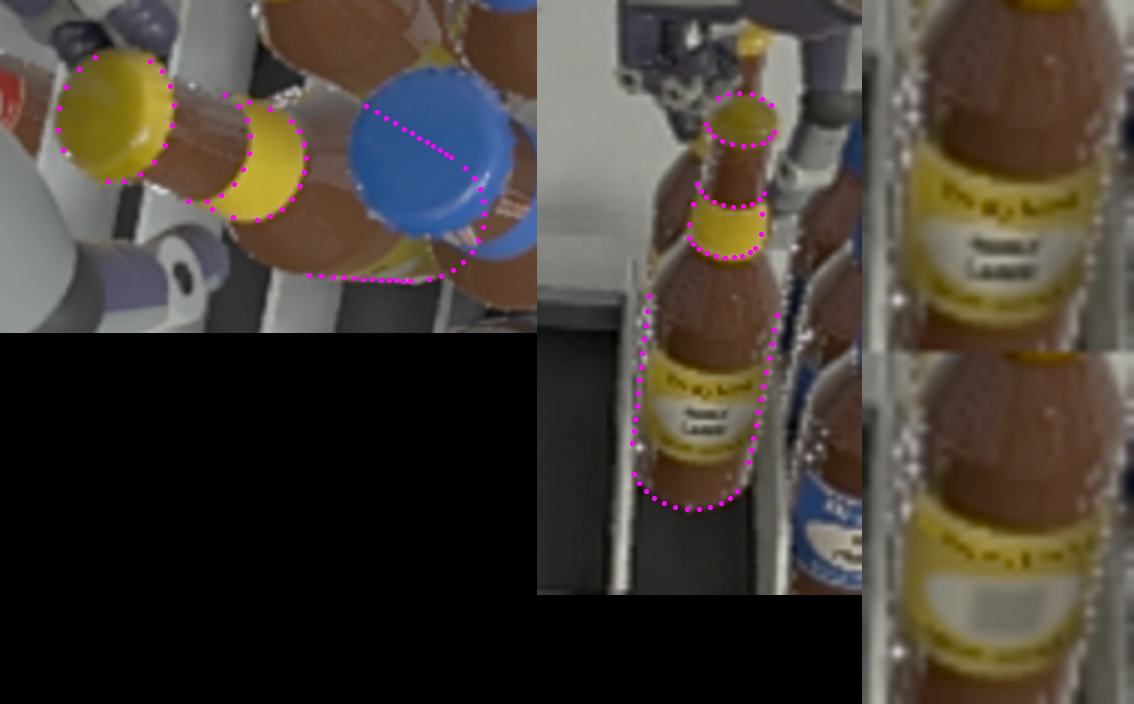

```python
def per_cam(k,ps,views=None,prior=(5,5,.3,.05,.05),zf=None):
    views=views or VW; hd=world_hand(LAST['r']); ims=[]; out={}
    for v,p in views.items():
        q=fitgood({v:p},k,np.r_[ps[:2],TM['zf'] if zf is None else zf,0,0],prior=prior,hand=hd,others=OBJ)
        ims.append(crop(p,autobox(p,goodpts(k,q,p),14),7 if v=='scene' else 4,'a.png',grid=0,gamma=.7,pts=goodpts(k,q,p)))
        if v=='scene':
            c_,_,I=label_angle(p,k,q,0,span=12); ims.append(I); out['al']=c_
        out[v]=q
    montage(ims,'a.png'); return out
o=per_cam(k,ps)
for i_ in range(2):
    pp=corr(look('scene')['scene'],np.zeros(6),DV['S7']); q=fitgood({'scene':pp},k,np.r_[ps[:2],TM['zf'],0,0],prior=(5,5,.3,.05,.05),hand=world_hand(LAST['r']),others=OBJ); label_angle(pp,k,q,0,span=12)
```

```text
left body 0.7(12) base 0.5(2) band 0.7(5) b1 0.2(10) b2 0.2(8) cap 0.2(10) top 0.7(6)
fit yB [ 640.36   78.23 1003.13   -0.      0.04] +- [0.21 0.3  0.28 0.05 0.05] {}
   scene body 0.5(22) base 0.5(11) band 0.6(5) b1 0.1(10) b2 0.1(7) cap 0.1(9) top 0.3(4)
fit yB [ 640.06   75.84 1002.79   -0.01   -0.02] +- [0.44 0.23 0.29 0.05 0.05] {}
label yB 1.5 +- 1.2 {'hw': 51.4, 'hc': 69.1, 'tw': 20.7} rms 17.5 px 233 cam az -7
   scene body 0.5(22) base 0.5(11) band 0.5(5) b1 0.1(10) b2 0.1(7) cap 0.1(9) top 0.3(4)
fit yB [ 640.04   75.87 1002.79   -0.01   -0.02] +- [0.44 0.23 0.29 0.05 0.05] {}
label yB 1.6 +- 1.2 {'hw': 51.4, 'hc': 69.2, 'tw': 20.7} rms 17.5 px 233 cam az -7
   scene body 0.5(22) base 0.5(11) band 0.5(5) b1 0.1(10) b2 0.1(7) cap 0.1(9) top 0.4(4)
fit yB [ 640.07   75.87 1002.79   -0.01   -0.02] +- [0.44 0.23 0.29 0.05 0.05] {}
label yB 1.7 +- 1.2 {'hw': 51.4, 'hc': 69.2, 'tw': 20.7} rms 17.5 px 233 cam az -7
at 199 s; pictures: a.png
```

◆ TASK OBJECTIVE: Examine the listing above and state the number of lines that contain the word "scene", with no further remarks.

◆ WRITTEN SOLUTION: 6